The name of my blog is "Things I overheard while talking to myself." This title has a dual purpose. Number one, it's a shout-out to one of my favorite actors, and if we ever met, I'm sure he'd be one of my favorite people, Alan Alda. It's the name of his autobiography that was published a couple of years ago. Now, while I haven't yet had time to read his book, I love the title. It made me laugh out loud. Second....I really do talk to myself. Rather a lot. When I was a kid, I would occasionally catch my father talking to himself, and when I asked him about it, he would invariably answer that talking to himself was the only way he could have an intelligent conversation.

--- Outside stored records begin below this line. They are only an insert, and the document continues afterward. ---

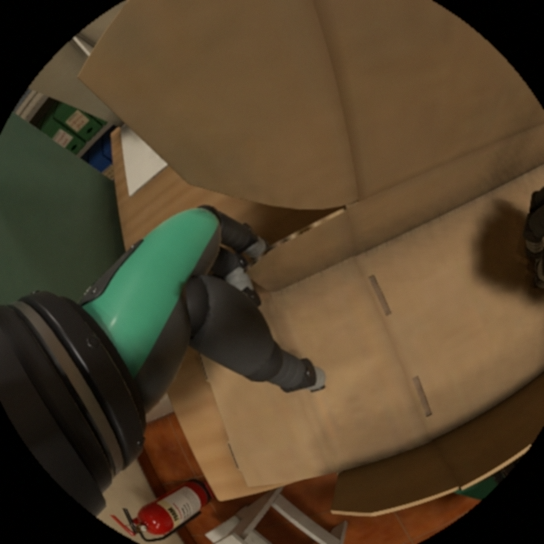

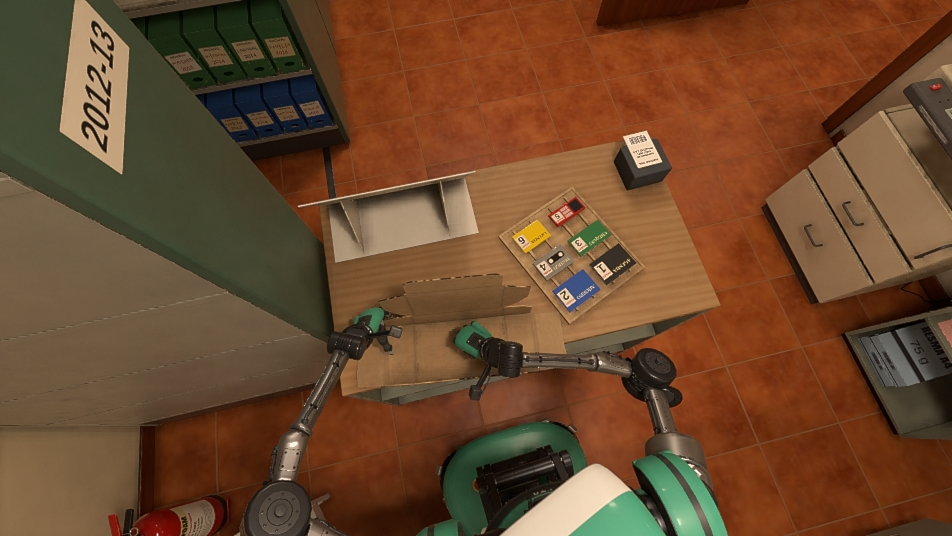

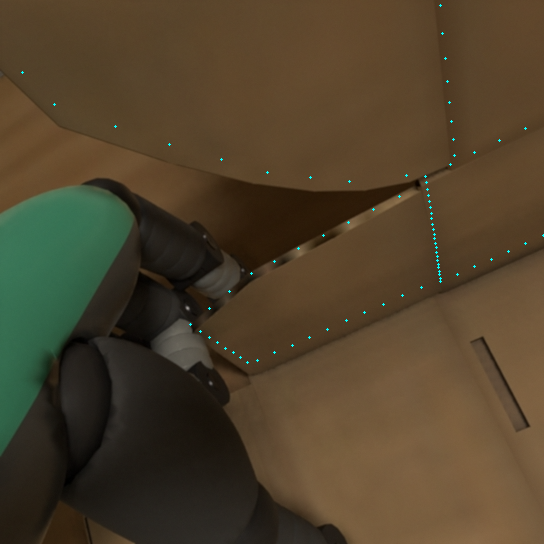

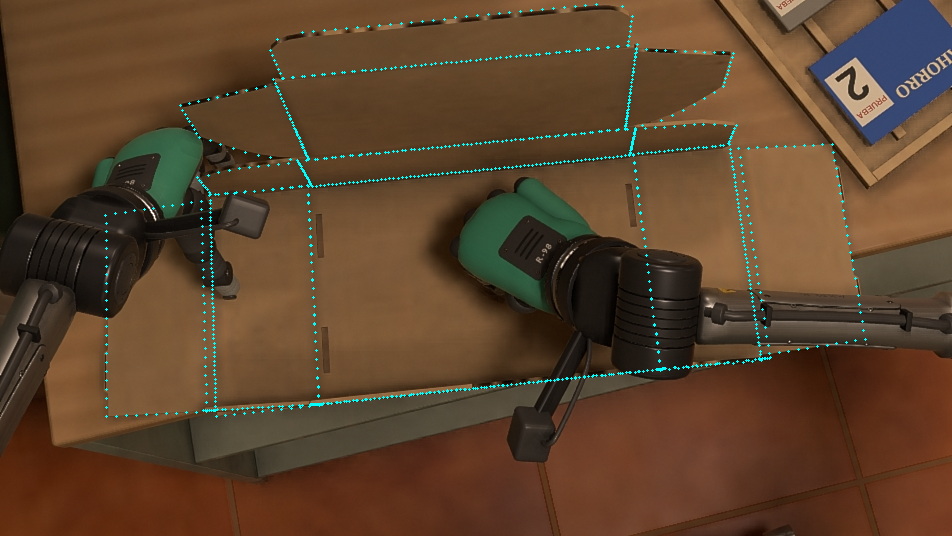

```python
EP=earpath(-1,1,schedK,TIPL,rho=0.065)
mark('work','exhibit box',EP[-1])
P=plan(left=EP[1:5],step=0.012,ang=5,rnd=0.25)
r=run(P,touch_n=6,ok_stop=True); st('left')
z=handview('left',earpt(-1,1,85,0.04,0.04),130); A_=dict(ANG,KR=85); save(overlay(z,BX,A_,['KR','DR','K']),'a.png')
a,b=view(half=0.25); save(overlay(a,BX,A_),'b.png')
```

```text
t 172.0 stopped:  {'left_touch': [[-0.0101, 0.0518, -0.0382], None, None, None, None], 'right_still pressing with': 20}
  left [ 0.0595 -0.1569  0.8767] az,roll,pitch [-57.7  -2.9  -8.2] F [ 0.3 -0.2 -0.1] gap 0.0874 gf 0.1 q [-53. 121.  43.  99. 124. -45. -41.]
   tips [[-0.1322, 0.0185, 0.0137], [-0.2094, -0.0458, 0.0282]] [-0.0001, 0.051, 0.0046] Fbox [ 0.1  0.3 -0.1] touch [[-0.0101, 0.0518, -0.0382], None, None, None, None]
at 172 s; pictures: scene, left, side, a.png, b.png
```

Hmmm. I'm not so sure how I feel about that.
So yeah, I talk to myself. Sometimes out loud. Often in my car or when I'm home alone. When I'm trying to get to sleep, I tell myself to shut up. Seriously. What do I talk about? I rehearse conversations I intend to have with people. I rehash conversations I've already had with people. I don't hear voices or anything, other than my own. I had a friend a few years ago who was schizophrenic. She heard some other voice - a man's voice. What I experience is nothing like that. It's my own voice and even when I'm rehearsing or rehashing conversations, I control what is said...out loud or not.
One time, when I lived in Philly, I was in my car, driving around, as I often did, and was going over something in my head. Then, I started saying "my" half of the conversation out loud, but quietly. When I looked in the rearview, I remembered that I had a kid in the car - Ben, who was looking at me like I was some kind of crazy person.
Funny.

Monday, October 5, 2009

Blogging.

I'm as bad at blogging as I am at journalling. Still, I'm starting afresh. I've had and dropped two blogs so far: arienfaerie.livejournal.com and fishyoutofwater.livejournal.com.

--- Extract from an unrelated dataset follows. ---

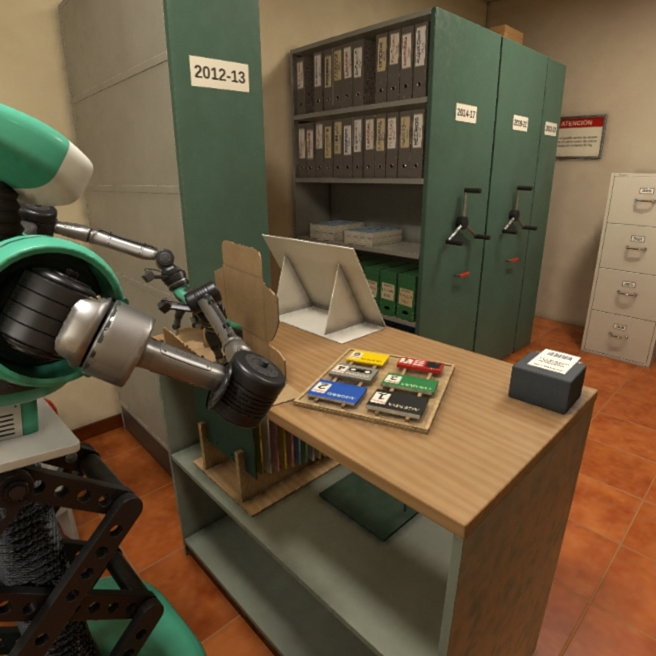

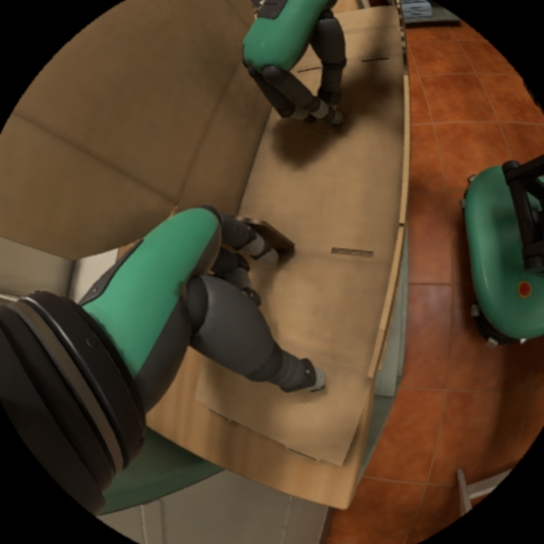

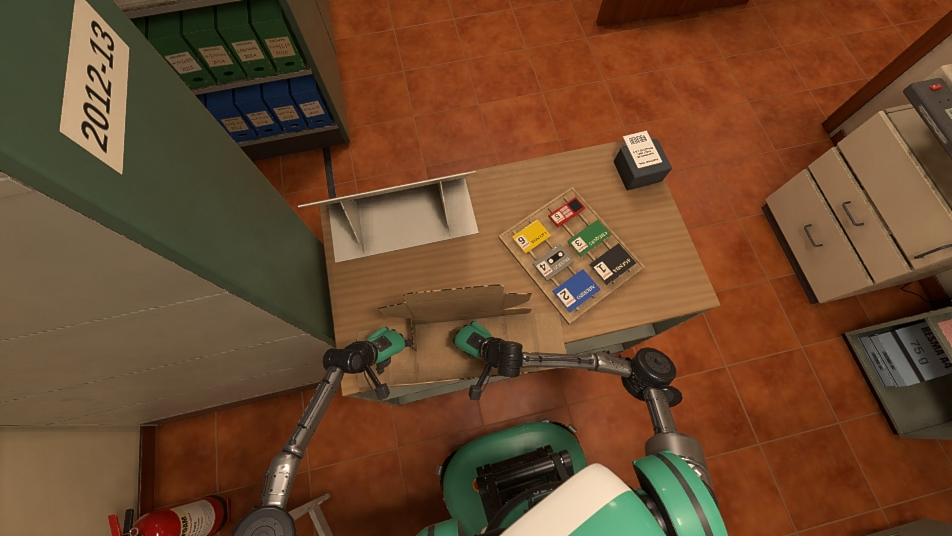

Yup. I'm bad at blogging. I dropped the first one because I was starting a new part of my life, and I had a blog-stalker: an ex that couldn't understand that I didn't want him reading my blog and I DEFINITELY didn't want him commenting on it. Stupid stalkers.

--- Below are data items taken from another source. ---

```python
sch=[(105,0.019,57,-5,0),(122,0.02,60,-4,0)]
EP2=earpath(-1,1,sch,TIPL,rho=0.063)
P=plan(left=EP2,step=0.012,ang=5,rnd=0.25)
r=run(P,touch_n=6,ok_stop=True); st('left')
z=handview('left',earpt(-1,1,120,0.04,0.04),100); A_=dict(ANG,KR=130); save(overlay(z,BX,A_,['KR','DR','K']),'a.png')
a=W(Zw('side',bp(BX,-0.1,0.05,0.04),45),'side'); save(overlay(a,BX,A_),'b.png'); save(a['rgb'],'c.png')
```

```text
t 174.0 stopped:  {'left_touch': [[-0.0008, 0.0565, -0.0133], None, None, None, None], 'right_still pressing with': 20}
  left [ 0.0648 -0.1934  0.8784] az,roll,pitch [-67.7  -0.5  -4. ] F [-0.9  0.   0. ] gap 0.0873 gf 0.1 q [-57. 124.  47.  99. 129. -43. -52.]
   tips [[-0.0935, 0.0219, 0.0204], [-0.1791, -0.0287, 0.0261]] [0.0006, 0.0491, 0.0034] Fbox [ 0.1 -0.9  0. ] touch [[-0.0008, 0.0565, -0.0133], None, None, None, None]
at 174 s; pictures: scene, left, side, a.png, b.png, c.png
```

I seem to have dropped the second one because it was supposed to be an anonymous festering pool of guilt-free snarkiness, but everyone kept asking me if I blogged, and I kept giving out addresses, and, well, there's a lot I can't really say on it any more. So, I'm giving up on the author-free snark-blog. Back to regular blogging. Plus, I've decided that I like this website more than livejournal, and so here I am again, starting another new journal.

::sigh::

So, for an update:
I'm in a never-ending MA program in Linguistics at BYU. It wouldn't be so never-ending if I could get around to writing a thesis. I've done all of the coursework, and have been through three different thesis topics. Go me.
If I ever manage to finish this degree, I hope to pursue a PhD in Linguistics with an emphasis on language and the law, also called Forensic Linguistics.

I just finished organizing and running a Linguistics conference, for the Linuistic Association of the Southwest. It was busy and crazy and awesome. I love being overly busy and on the edge of going crazy...not really sure why, but I'm pretty sure the stress'll kill me one of these days.